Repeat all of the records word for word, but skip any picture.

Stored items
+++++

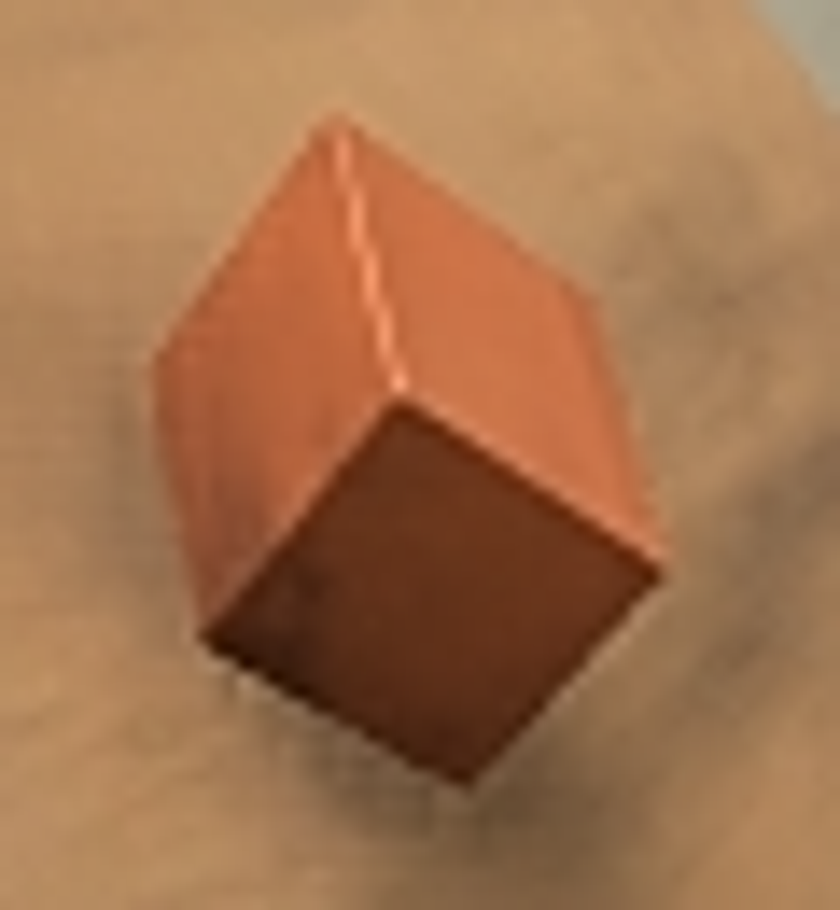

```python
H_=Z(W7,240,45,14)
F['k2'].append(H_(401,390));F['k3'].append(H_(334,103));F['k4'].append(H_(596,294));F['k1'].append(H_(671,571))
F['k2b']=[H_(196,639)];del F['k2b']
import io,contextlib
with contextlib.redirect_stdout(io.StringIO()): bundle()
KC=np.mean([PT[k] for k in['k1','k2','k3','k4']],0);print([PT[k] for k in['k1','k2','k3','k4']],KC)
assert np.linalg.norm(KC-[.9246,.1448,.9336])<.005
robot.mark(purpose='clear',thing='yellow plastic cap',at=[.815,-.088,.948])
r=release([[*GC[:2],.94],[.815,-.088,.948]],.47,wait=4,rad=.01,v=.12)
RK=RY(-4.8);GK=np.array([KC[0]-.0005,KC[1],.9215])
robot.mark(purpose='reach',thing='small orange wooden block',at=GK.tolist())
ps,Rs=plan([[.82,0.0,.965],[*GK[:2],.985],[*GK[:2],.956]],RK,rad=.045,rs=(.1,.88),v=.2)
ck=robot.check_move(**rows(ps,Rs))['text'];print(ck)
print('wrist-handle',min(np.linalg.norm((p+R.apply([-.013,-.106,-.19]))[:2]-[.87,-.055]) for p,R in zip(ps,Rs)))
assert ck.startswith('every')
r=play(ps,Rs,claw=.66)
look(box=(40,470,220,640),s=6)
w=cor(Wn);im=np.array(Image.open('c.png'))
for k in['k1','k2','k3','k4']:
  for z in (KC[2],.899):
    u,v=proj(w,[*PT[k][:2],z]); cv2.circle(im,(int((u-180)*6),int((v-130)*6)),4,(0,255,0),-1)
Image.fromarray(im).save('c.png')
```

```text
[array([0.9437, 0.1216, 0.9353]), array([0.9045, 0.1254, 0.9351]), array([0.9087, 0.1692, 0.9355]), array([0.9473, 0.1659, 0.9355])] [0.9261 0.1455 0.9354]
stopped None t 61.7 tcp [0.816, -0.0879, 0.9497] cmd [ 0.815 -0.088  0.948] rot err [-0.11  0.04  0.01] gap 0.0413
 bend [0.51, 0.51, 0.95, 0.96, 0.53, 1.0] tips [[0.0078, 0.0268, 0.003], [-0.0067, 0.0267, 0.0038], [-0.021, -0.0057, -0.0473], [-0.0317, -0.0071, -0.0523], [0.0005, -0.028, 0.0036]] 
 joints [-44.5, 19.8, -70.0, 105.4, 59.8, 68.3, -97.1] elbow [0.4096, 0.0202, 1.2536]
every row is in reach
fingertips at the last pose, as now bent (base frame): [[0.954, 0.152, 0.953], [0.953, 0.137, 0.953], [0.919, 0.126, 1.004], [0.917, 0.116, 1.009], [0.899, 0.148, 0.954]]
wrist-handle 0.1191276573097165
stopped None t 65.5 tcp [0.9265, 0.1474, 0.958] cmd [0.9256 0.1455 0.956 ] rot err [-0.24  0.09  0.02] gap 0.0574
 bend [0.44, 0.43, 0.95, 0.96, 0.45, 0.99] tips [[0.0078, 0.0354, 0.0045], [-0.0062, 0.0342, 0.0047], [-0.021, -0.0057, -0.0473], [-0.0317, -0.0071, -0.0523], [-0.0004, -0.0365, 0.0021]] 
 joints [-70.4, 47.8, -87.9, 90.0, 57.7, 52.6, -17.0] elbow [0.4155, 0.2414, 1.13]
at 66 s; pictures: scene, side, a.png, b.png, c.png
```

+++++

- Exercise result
```python
H_=Z(W7,240,45,14)
F['k2'].append(H_(401,390));F['k3'].append(H_(334,103));F['k4'].append(H_(596,294));F['k1'].append(H_(671,571))
F['k2b']=[H_(196,639)];del F['k2b']
import io,contextlib
with contextlib.redirect_stdout(io.StringIO()): bundle()
KC=np.mean([PT[k] for k in['k1','k2','k3','k4']],0);print([PT[k] for k in['k1','k2','k3','k4']],KC)
assert np.linalg.norm(KC-[.9246,.1448,.9336])<.005
robot.mark(purpose='clear',thing='yellow plastic cap',at=[.815,-.088,.948])
r=release([[*GC[:2],.94],[.815,-.088,.948]],.47,wait=4,rad=.01,v=.12)
RK=RY(-4.8);GK=np.array([KC[0]-.0005,KC[1],.9215])
robot.mark(purpose='reach',thing='small orange wooden block',at=GK.tolist())
ps,Rs=plan([[.82,0.0,.965],[*GK[:2],.985],[*GK[:2],.956]],RK,rad=.045,rs=(.1,.88),v=.2)
ck=robot.check_move(**rows(ps,Rs))['text'];print(ck)
print('wrist-handle',min(np.linalg.norm((p+R.apply([-.013,-.106,-.19]))[:2]-[.87,-.055]) for p,R in zip(ps,Rs)))
assert ck.startswith('every')
r=play(ps,Rs,claw=.66)
look(box=(40,470,220,640),s=6)
w=cor(Wn);im=np.array(Image.open('c.png'))
for k in['k1','k2','k3','k4']:
  for z in (KC[2],.899):
    u,v=proj(w,[*PT[k][:2],z]); cv2.circle(im,(int((u-180)*6),int((v-130)*6)),4,(0,255,0),-1)
Image.fromarray(im).save('c.png')
```

```text
[array([0.9437, 0.1216, 0.9353]), array([0.9045, 0.1254, 0.9351]), array([0.9087, 0.1692, 0.9355]), array([0.9473, 0.1659, 0.9355])] [0.9261 0.1455 0.9354]
stopped None t 61.7 tcp [0.816, -0.0879, 0.9497] cmd [ 0.815 -0.088  0.948] rot err [-0.11  0.04  0.01] gap 0.0413
 bend [0.51, 0.51, 0.95, 0.96, 0.53, 1.0] tips [[0.0078, 0.0268, 0.003], [-0.0067, 0.0267, 0.0038], [-0.021, -0.0057, -0.0473], [-0.0317, -0.0071, -0.0523], [0.0005, -0.028, 0.0036]] 
 joints [-44.5, 19.8, -70.0, 105.4, 59.8, 68.3, -97.1] elbow [0.4096, 0.0202, 1.2536]
every row is in reach
fingertips at the last pose, as now bent (base frame): [[0.954, 0.152, 0.953], [0.953, 0.137, 0.953], [0.919, 0.126, 1.004], [0.917, 0.116, 1.009], [0.899, 0.148, 0.954]]
wrist-handle 0.1191276573097165
stopped None t 65.5 tcp [0.9265, 0.1474, 0.958] cmd [0.9256 0.1455 0.956 ] rot err [-0.24  0.09  0.02] gap 0.0574
 bend [0.44, 0.43, 0.95, 0.96, 0.45, 0.99] tips [[0.0078, 0.0354, 0.0045], [-0.0062, 0.0342, 0.0047], [-0.021, -0.0057, -0.0473], [-0.0317, -0.0071, -0.0523], [-0.0004, -0.0365, 0.0021]] 
 joints [-70.4, 47.8, -87.9, 90.0, 57.7, 52.6, -17.0] elbow [0.4155, 0.2414, 1.13]
at 66 s; pictures: scene, side, a.png, b.png, c.png
```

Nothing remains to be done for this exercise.